The Mexicans, become Chicanos, act as guides on the visit to El Alamo to laud the heroes of the American nation so valiantly massacred by their own ancestors. But hard as those ancestors fought, the division of labour won out in the end. Today it is their grandchildren and great-grandchildren who are there, on the same battlefield, to hymn the Americans who stole their lands. History is full of ruse and cunning. But so are the Mexicans who have crossed the border clandestinely to come and work here.

 

 

SALT LAKE CITY

 

Pompous Mormon symmetry. Everywhere marble: flawless, funereal (the Capitol, the organ in the VisitorCenter). Yet a Los-Angelic modernity, too — all the requisite gadgetry for a minimalist, extraterrestrial comfort. The Christ-topped dome (all the Christs here are copied from Thorwaldsen’s and look like Bjorn Borg) straight out of Close Encounters: religion as special effects.
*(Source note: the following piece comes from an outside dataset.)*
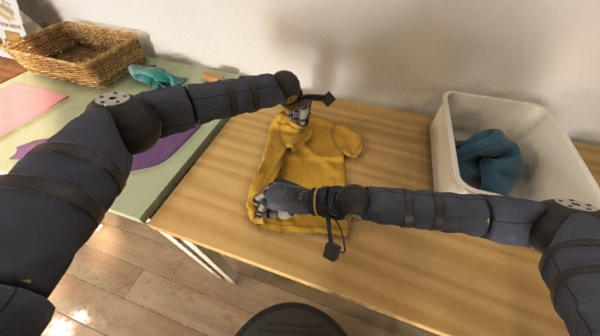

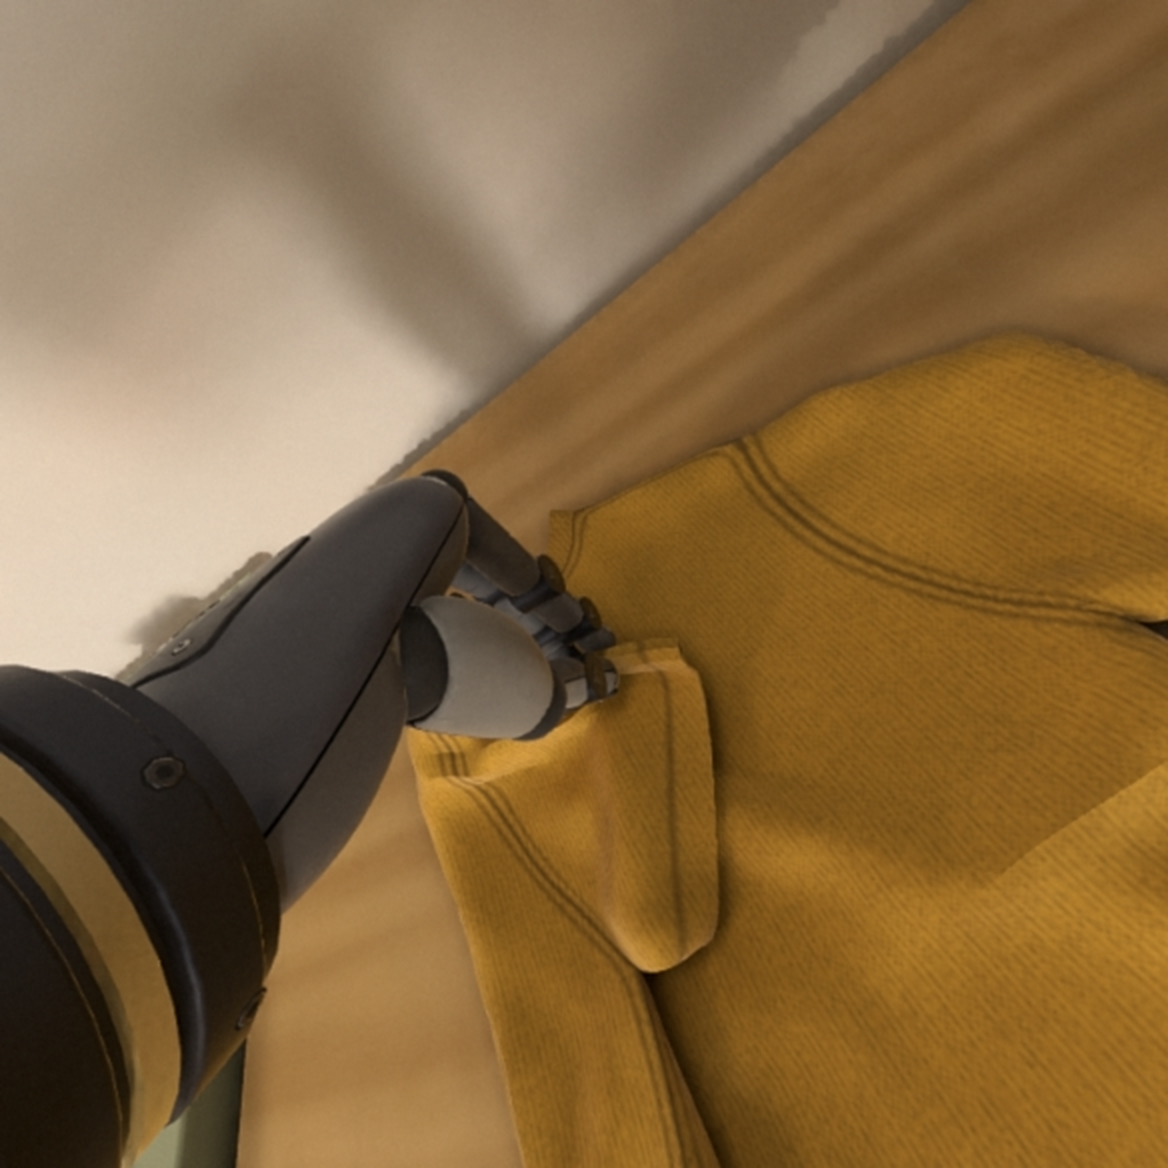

In fact the whole city has the transparency and supernatural, otherworldly cleanness of a thing from outer space. A symmetrical, luminous, overpowering abstraction. At every intersection in the Tabernacle area — all marble and roses, and evangelical marketing — an electronic cuckoo-clock sings out: such Puritan obsessiveness is astonishing in this heat, in the heart of the desert, alongside this leaden lake, its waters also hyperreal from sheer density of salt. And, beyond the lake, the Great Salt Lake Desert, where they had to invent the speed of prototype cars to cope with the absolute horizontality… But the city itself is like a jewel, with its purity of air and its plunging urban vistas more breathtaking even than those of Los Angeles. What stunning brilliance, what modern veracity these Mormons show, these rich bankers, musicians, international genealogists, polygamists (the EmpireState in New York has something of this same funereal Puritanism raised to the nth power). It is the capitalist, transsexual pride of a people of mutants that gives the city its magic, equal and opposite to that of Las Vegas, that great whore on the other side of the desert.